Nous avons été très précis dans notre communiqué et requête au ministère des Pêches, devant la réouverture de la pêche et l’instauration d’un quota de 100 kg par an, nous demandons juste une copie de cette fameuse étude de 2009 qui aurait évalué la ressource coralligène d’El Tarf et que tout le monde garde comme un secret-défense. Nous avons demandé de la consulter ou à défaut en refaire une nouvelle avec des moyens locaux impliquant les universités, centres et instituts. Beaucoup moins onéreuse donc, plus précise, car plus récente, vu que près de treize années de braconnage et de pillage sont passées par là, depuis cette fameuse étude que personne ne semble avoir vu ou lu. Notre but n’est ni de retarder l’ouverture du corail ni de mettre en porte-à-faux le ministre et son secteur avec lequel notre fondation collabore activement depuis sa création en 2015. Notre démarche est purement scientifique et pose une question simple : comment le secteur de la pêche peut fixer un quota, une zone et une période d’exploitation sans transparence autour de l’état de la ressource ?
Pour ce qui vous concerne, la réouverture de la pêche au corail doit au premier titre mettre fin à 20 ans de pillage qui ont ravagé les fonds marins et où seuls les milieux interlopes ont tiré profit. Vous cherchez à éviter qu’en fait la situation connue par le passé comme illégale ne se renouvelle, mais cette fois-ci de manière réglementaire. Expliquez-vous ?
Note démarche de Fondation scientifique écologiste, dont le but est de protéger la biodiversité marine, se heurte souvent à la réalité sociale et économique du monde de la pêche. Nous savons être pragmatiques comme sur la nécessité d’une aquaculture mais avec un aliment bio. Nous comprenons les enjeux énergétiques de l’exploration et de l’exploitation offshore, mais nous nous y opposons à cause du risque de marée noire. Nous alertons sur le péril plastique et microplastique que nous avons été les premiers à vulgariser, car le microplastique s’est invitée dans nos assiettes. Sur le corail, l’équation est simple, ou l’on fait de la pêche durable et il y aura du corail rouge pour les générations à venir ou nous remplaçons vingt années de braconnage sauvage par un pillage agréé par l’Etat.
Qu’a répondu le ministère des Pêches à votre requête et comment voyez-vous la suite de ce nouveau bras de fer ?

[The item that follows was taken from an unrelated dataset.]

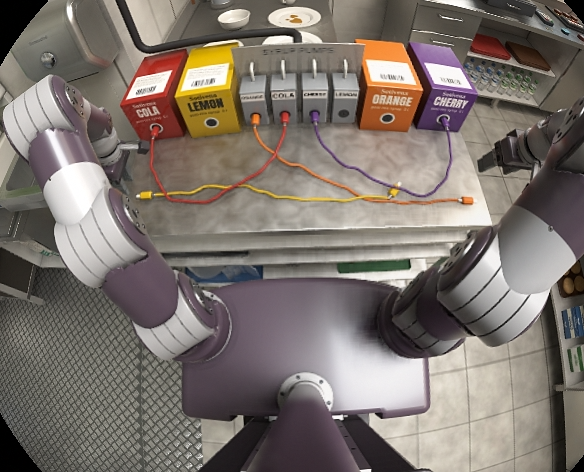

Le ministère, comme à chaque fois, nous a contactés et a tout suite ouvert les canaux de discussions et de dialogue. Puis il a organisé une réunion d’urgence avec le ministre qui devait avoir lieu dimanche dernier, reportée à la dernière minute pour cause de Conseil des ministres, une autre réunion sera tenue dans deux ou trois semaines, car la Fondation a une actualité et des activités chargées ce mois-ci. Nous sommes confiants que nos revendications seront honorées, dans le cas contraire, le Probiom a déjà démontré qu’il avait le souffle long et l’habitude des rapports de force même disproportionnés. Nous savons que le droit, le bon sens et la logique scientifique sont de notre côté, ce n’est donc qu’une question de temps pour que nous obtenions gain de cause sur ce dossier.